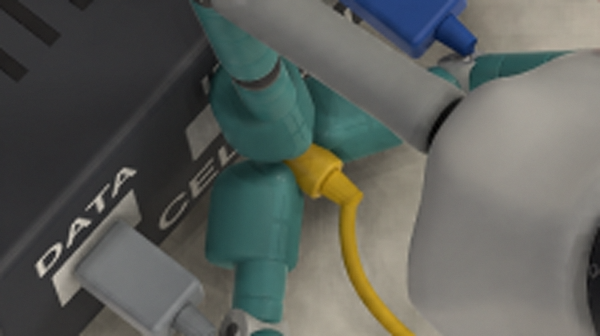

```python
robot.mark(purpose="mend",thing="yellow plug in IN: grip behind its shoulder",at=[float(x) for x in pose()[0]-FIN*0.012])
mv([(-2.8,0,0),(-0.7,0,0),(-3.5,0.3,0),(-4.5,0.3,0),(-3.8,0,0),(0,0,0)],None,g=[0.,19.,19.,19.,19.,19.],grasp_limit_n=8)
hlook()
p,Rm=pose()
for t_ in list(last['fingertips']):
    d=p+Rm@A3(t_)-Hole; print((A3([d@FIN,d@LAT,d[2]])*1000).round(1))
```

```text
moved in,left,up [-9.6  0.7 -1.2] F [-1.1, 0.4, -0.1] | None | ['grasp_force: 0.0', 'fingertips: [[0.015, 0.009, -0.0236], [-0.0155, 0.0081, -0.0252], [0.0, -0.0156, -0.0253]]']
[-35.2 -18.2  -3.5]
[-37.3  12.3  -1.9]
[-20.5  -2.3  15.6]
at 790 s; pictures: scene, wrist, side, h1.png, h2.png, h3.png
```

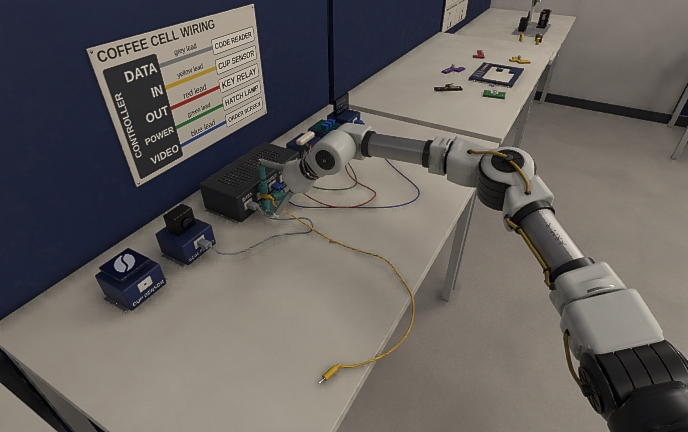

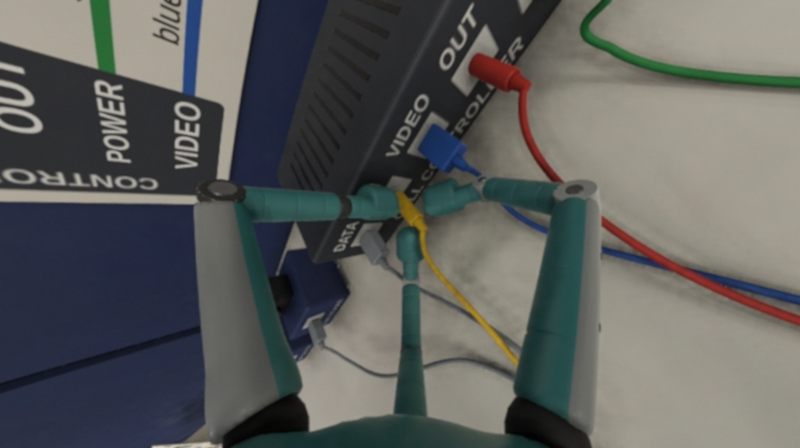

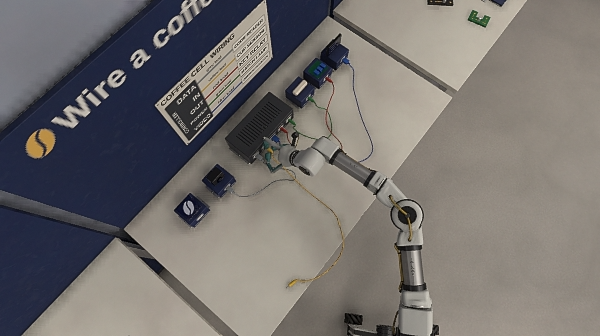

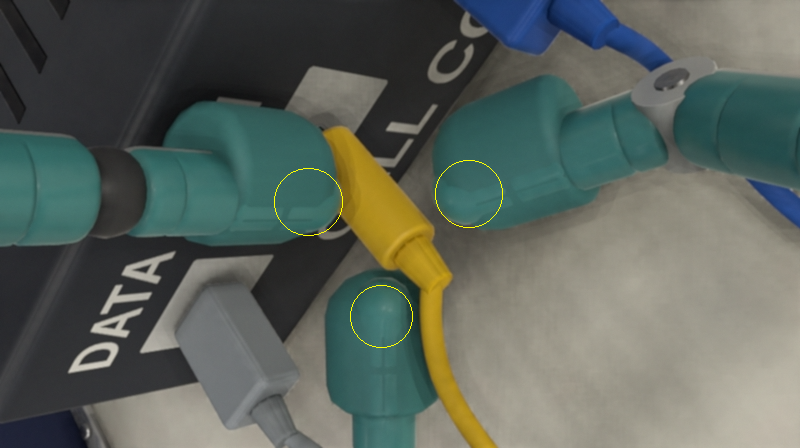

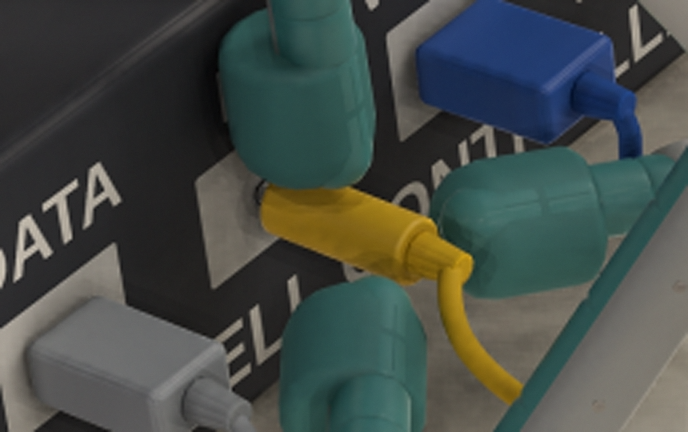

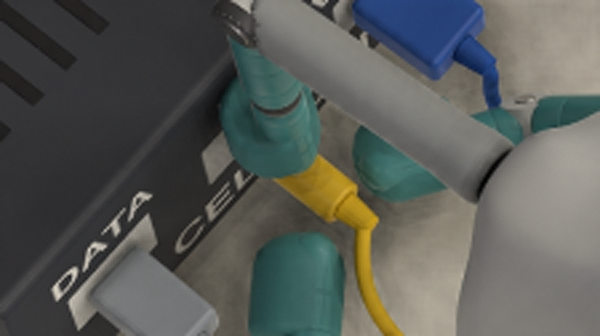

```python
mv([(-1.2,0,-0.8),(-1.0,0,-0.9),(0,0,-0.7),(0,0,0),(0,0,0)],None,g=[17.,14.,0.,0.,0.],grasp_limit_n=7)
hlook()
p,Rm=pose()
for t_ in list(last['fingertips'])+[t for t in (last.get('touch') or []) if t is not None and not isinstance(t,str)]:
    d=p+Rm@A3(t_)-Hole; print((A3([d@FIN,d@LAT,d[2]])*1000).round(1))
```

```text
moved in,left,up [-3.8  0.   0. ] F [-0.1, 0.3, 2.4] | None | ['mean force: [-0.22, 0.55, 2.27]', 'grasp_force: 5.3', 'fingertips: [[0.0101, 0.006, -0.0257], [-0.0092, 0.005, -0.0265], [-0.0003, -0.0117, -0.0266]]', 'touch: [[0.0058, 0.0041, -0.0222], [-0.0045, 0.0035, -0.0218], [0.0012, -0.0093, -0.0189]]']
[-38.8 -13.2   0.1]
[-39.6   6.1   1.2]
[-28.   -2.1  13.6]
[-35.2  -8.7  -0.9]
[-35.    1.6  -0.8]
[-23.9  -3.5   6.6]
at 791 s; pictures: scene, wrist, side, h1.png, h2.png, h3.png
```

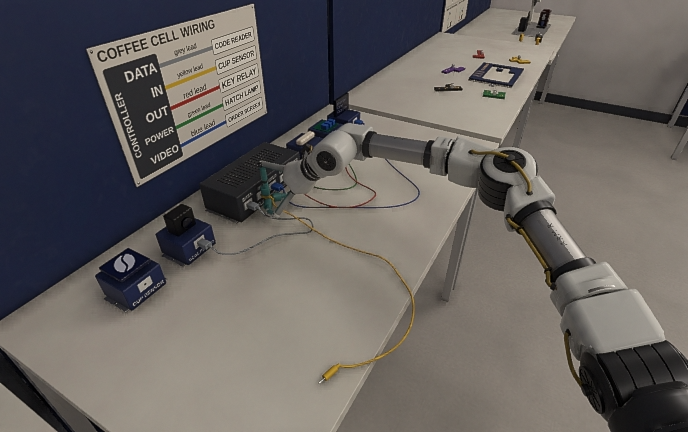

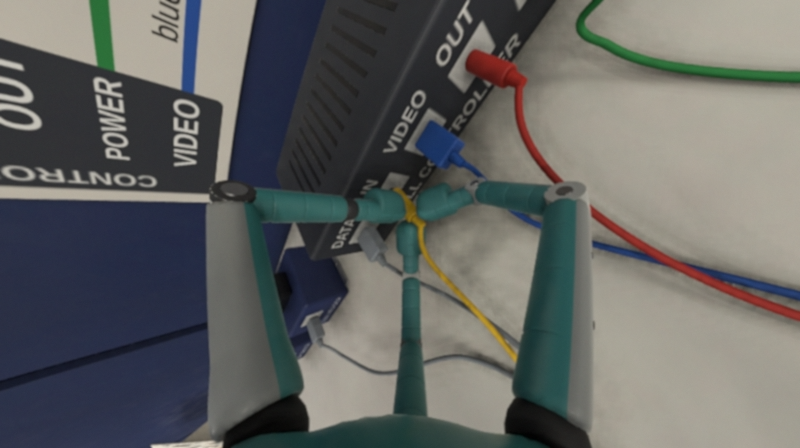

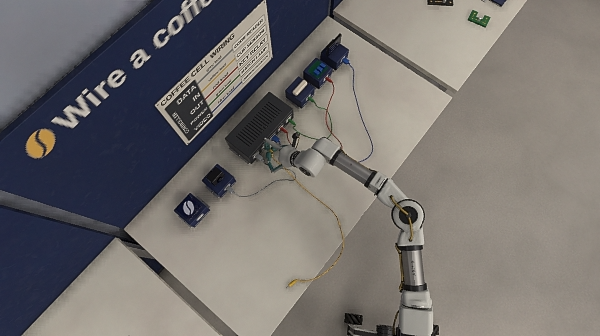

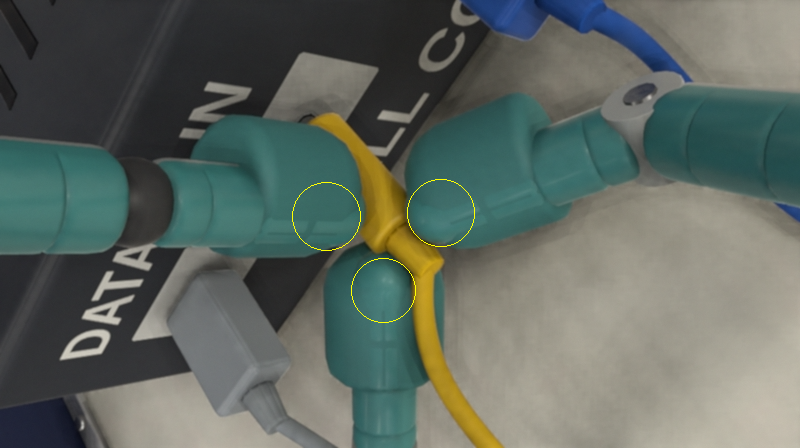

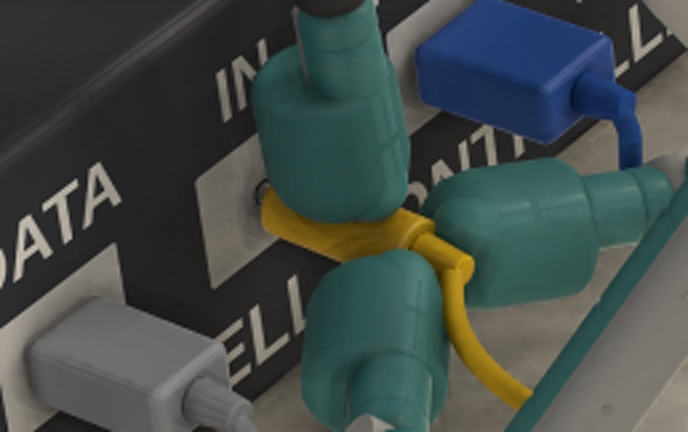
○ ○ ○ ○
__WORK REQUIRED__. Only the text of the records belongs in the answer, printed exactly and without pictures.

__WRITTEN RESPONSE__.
```python
robot.mark(purpose="mend",thing="yellow plug in IN: grip behind its shoulder",at=[float(x) for x in pose()[0]-FIN*0.012])
mv([(-2.8,0,0),(-0.7,0,0),(-3.5,0.3,0),(-4.5,0.3,0),(-3.8,0,0),(0,0,0)],None,g=[0.,19.,19.,19.,19.,19.],grasp_limit_n=8)
hlook()
p,Rm=pose()
for t_ in list(last['fingertips']):
    d=p+Rm@A3(t_)-Hole; print((A3([d@FIN,d@LAT,d[2]])*1000).round(1))
```

```text
moved in,left,up [-9.6  0.7 -1.2] F [-1.1, 0.4, -0.1] | None | ['grasp_force: 0.0', 'fingertips: [[0.015, 0.009, -0.0236], [-0.0155, 0.0081, -0.0252], [0.0, -0.0156, -0.0253]]']
[-35.2 -18.2  -3.5]
[-37.3  12.3  -1.9]
[-20.5  -2.3  15.6]
at 790 s; pictures: scene, wrist, side, h1.png, h2.png, h3.png
```







```python
mv([(-1.2,0,-0.8),(-1.0,0,-0.9),(0,0,-0.7),(0,0,0),(0,0,0)],None,g=[17.,14.,0.,0.,0.],grasp_limit_n=7)
hlook()
p,Rm=pose()
for t_ in list(last['fingertips'])+[t for t in (last.get('touch') or []) if t is not None and not isinstance(t,str)]:
    d=p+Rm@A3(t_)-Hole; print((A3([d@FIN,d@LAT,d[2]])*1000).round(1))
```

```text
moved in,left,up [-3.8  0.   0. ] F [-0.1, 0.3, 2.4] | None | ['mean force: [-0.22, 0.55, 2.27]', 'grasp_force: 5.3', 'fingertips: [[0.0101, 0.006, -0.0257], [-0.0092, 0.005, -0.0265], [-0.0003, -0.0117, -0.0266]]', 'touch: [[0.0058, 0.0041, -0.0222], [-0.0045, 0.0035, -0.0218], [0.0012, -0.0093, -0.0189]]']
[-38.8 -13.2   0.1]
[-39.6   6.1   1.2]
[-28.   -2.1  13.6]
[-35.2  -8.7  -0.9]
[-35.    1.6  -0.8]
[-23.9  -3.5   6.6]
at 791 s; pictures: scene, wrist, side, h1.png, h2.png, h3.png
```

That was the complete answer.